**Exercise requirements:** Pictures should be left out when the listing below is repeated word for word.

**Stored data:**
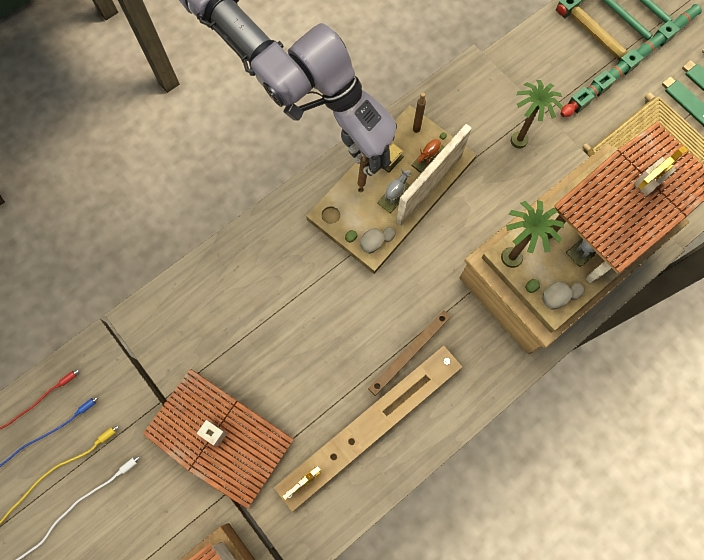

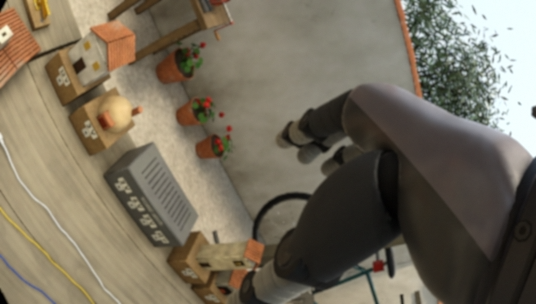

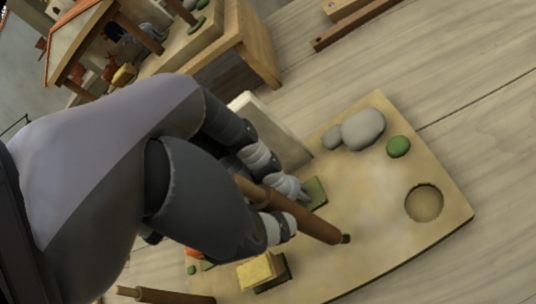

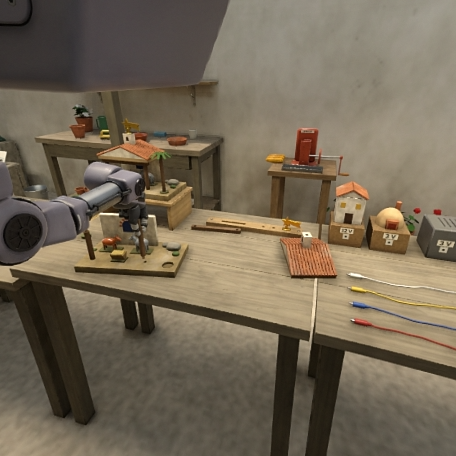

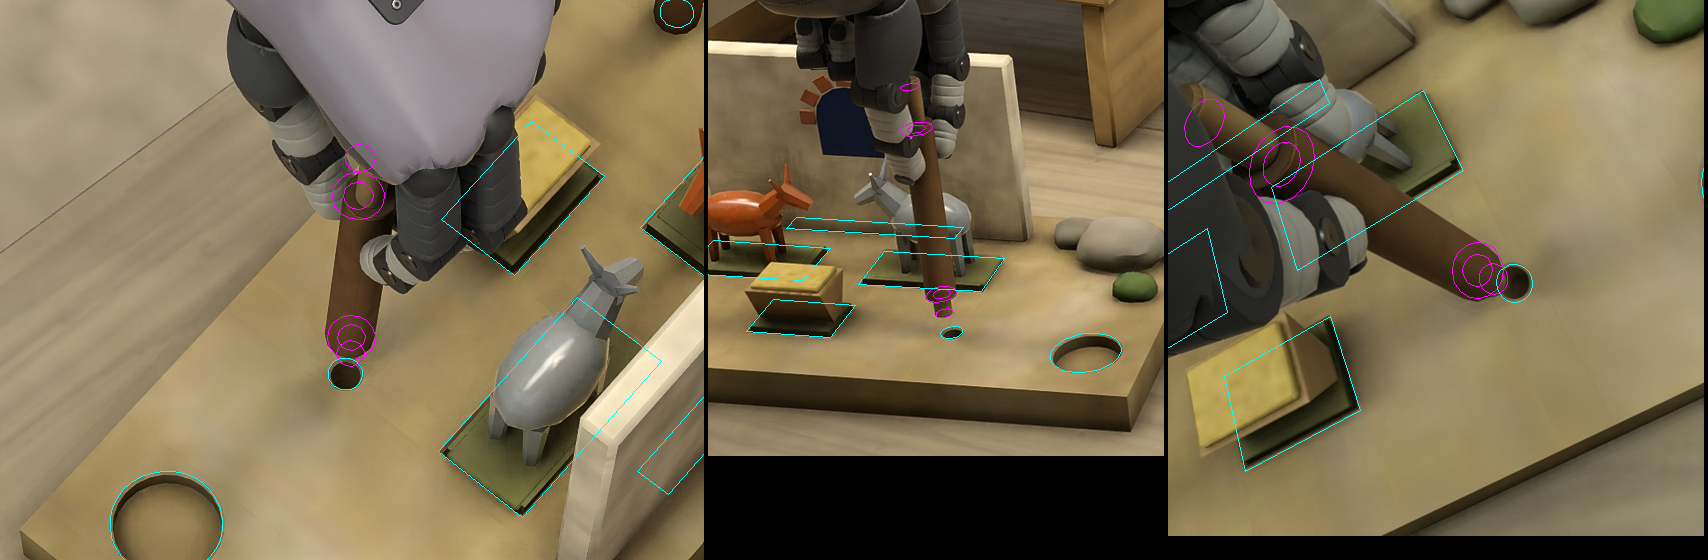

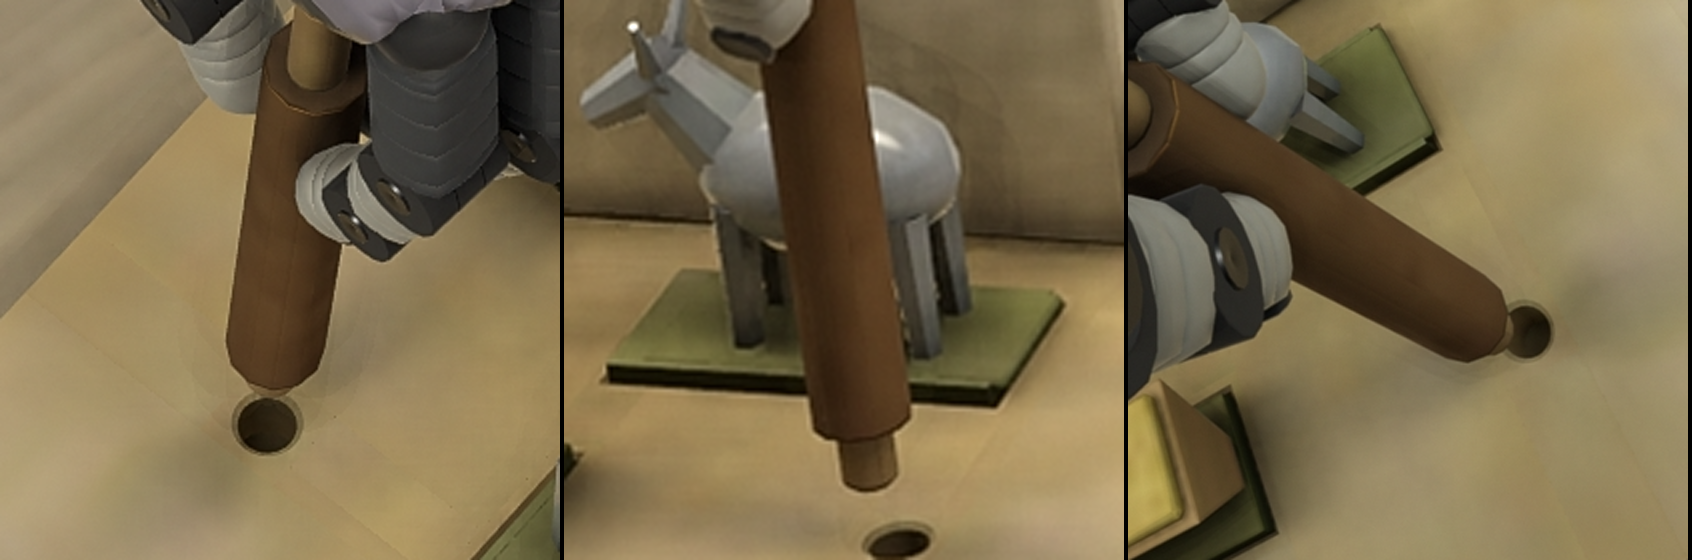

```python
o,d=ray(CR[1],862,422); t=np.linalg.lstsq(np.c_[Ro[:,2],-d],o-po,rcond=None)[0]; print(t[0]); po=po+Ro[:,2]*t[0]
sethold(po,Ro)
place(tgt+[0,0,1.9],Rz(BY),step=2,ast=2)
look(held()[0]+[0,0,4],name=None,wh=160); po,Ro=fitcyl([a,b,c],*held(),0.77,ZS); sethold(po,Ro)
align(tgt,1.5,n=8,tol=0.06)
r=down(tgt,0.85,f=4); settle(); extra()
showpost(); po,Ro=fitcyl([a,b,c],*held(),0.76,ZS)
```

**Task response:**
```python
o,d=ray(CR[1],862,422); t=np.linalg.lstsq(np.c_[Ro[:,2],-d],o-po,rcond=None)[0]; print(t[0]); po=po+Ro[:,2]*t[0]
sethold(po,Ro)
place(tgt+[0,0,1.9],Rz(BY),step=2,ast=2)
look(held()[0]+[0,0,4],name=None,wh=160); po,Ro=fitcyl([a,b,c],*held(),0.77,ZS); sethold(po,Ro)
align(tgt,1.5,n=8,tol=0.06)
r=down(tgt,0.85,f=4); settle(); extra()
showpost(); po,Ro=fitcyl([a,b,c],*held(),0.76,ZS)
```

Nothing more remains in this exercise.